History of formation edit

On December 1, 1974, TWA Flight 514, crashed into a Virginia mountain top as it descended on to Dulles Airport in Washington, DC, killing all passengers and flight crew. Six weeks earlier, an United Airlines had narrowly escaped the same fate. Unfortunately, this safety information was only shared internally by United Airlines and not relayed to other airlines.[1] The TWA 514 disaster highlighted the benefits of having an industry-wide database of safety incidents and thus the ASRS was institutionalized in 1976.

How it works edit

 
Figure 1: How the ASRS works

Figure 1 illustrates how the ASRS works. Any employee in the aviation industry can report a mistake or unprofessional behavior to the ASRS. The ASRS is administered by NASA, which functions as an independent third party. NASA de-identifies the reports and compiles them into a publicly searchable database.[2] This information is used by the aviation industry and government agencies such as the Federal Aviation Administration and National Transportation Safety Board to improve safety by issuing alerts, making policy changes,[3] and communicating safety trends through newsletters to the aviation community. In return, the employee is granted immunity from prosecution.[3] If an employee is suspected of negligence or professional misconduct through an independent investigation, the employee can use this immunity if an ASRS report was filed. This immunity can be exercised once every five years.

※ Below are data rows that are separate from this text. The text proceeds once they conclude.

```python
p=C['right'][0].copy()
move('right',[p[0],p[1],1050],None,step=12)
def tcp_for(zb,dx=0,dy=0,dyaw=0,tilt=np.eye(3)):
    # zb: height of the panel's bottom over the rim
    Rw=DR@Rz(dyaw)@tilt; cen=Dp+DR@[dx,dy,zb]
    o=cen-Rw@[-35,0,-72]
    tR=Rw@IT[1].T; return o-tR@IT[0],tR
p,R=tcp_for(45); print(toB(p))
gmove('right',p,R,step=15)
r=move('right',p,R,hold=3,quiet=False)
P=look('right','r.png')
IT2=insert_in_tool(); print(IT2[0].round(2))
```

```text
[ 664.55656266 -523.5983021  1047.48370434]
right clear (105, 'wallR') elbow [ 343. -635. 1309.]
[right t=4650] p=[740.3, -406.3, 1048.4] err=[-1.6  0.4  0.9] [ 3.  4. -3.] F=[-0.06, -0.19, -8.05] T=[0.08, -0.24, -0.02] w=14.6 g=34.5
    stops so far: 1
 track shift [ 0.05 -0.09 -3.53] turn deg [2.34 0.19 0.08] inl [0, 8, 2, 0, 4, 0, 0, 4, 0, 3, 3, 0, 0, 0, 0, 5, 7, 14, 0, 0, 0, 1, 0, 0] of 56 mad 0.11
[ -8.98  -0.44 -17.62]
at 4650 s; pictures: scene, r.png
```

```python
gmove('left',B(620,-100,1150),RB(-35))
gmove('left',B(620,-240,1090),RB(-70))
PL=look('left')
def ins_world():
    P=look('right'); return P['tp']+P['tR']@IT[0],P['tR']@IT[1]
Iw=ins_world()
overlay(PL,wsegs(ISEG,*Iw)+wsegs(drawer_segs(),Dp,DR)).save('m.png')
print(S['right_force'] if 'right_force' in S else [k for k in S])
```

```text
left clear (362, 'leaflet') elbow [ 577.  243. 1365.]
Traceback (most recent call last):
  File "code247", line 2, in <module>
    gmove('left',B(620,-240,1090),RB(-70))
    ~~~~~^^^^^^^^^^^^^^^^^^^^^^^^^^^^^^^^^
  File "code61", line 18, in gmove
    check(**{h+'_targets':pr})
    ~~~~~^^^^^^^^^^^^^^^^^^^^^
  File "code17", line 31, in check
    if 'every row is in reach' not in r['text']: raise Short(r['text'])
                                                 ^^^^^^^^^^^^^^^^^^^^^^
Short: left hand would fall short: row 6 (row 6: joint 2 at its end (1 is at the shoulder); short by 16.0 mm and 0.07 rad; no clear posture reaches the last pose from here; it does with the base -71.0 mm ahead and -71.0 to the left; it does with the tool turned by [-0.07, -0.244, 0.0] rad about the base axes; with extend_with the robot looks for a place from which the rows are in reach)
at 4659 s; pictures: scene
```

Professionalism Dilemma of the ASRS edit

On February 12, 2009, Colgan Air Flight 3407 crashed into a house in Clarence Center, New York killing 50 people. An investigation by the National Transportation Safety Board revealed that the accident was caused by the pilots’ inability to respond properly to the warnings due to pilot fatigue.[4] Jackson and Earl’s study showed that 75% of pilots are severely fatigued while flying.[5] The study also reported that 21% of incidents reported in the ASRS are related to fatigue. A fatigued pilot can report to the ASRS and gain immunity from any consequences. Thus, there is an incentive to report and gain immunity instead of admitting guilt and facing the consequences. This is contrary to the actions of a professional who takes full responsibility for his or her actions. From this perspective, the immunity clause is similar to a ‘get out of jail free’ card. The ASRS is a utilitarian system that values information about safety incidents more than punishment of unprofessional behavior.

Similar Systems edit

Healthcare edit

Legislation in more than 22 states requires healthcare organizations to maintain such systems.[6] One example is the Patient Safety Reporting System (PSRS) that is used at Veterans Affairs (VA) medical centers. This system was modeled after the ASRS, and NASA was contracted to develop the system for the VA.[7] These systems serve to collect valuable information on medical near misses and supplement well established mandatory reporting systems focused on preventable deaths and serious injuries.[8]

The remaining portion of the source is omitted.